The companies that will lead in this space are those that understand a fundamental truth: detecting hazards is necessary but not sufficient. The real value lies in turning detection into behaviour change. Technology that sees everything but changes nothing is just expensive surveillance. Technology that sees, coaches, and improves is a genuine competitive advantage.
At inviol, this has been our thesis from the beginning. We did not build an alerting system that happens to have a coaching feature. We built a coaching platform that happens to use computer vision AI. The distinction matters, and the results prove it.
If you want to see what coaching-first safety monitoring looks like for your operation, book a demo.
Frequently Asked Questions
How much does workplace injury cost the global economy?
The International Labour Organization estimates that workplace accidents and diseases cost approximately 4% of annual global GDP, or roughly $2.8 trillion. In the United States, businesses spend over $170 billion annually on occupational injury and illness costs. In Australia, Safe Work Australia estimates that eliminating workplace injuries would grow the economy by $28.6 billion per year.
How much venture capital is being invested in AI?
Global venture capital investment in AI exceeded $500 billion in 2025 according to KPMG, with AI-related companies attracting 61% of all VC funding globally according to the OECD. The United States accounts for approximately 75% of global AI VC investment, followed by the EU, China, and the United Kingdom.
Why is workplace safety a good application for AI?
Workplace safety is uniquely suited to AI because the data infrastructure already exists (CCTV cameras), the problems are visual and repeatable (pedestrian-vehicle interactions, exclusion zone breaches), the economic case is compelling (a single serious incident can cost hundreds of thousands of dollars), the regulatory environment is tightening, and the technology works best when combined with human coaching rather than replacing human judgement.
What results does AI safety monitoring deliver?
inviol customers typically see a 67% reduction in risk, a 42% reduction in incidents over three years, and a 61% reduction in machine-on-plant incidents.

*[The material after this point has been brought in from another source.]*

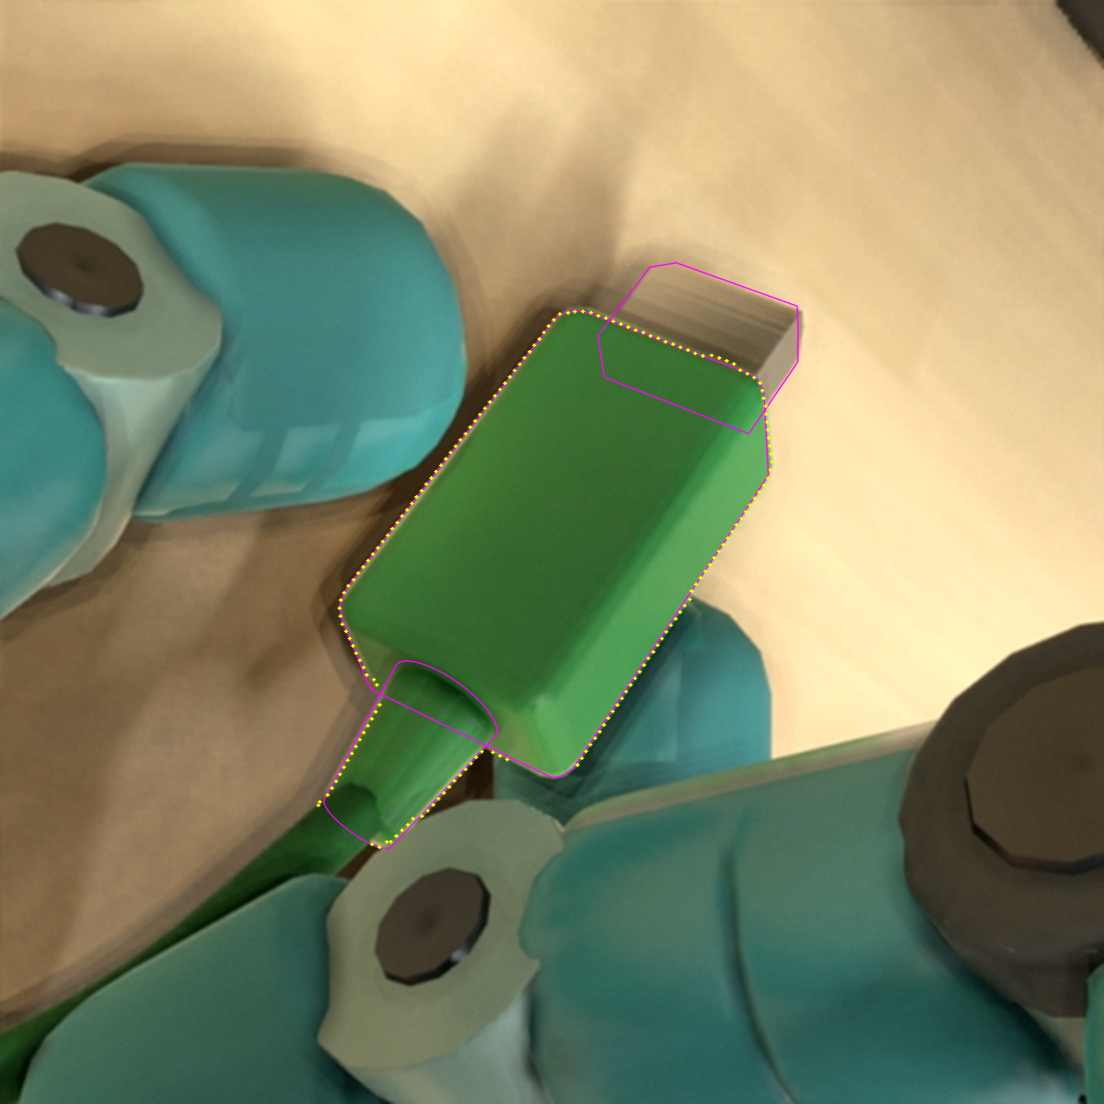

These outcomes come from combining continuous computer vision AI detection with a coaching-first approach where supervisors use video evidence to have structured improvement conversations with their teams.
Is the "reasonably practicable" standard changing because of AI?
Effectively, yes. In New Zealand, Australia, and other jurisdictions, the duty to manage risk "so far as is reasonably practicable" is informed by what controls are available and proven. As AI safety monitoring becomes more accessible and delivers demonstrated results, the expectation that businesses adopt it will grow, particularly in high-risk industries where the technology has been shown to significantly reduce harm.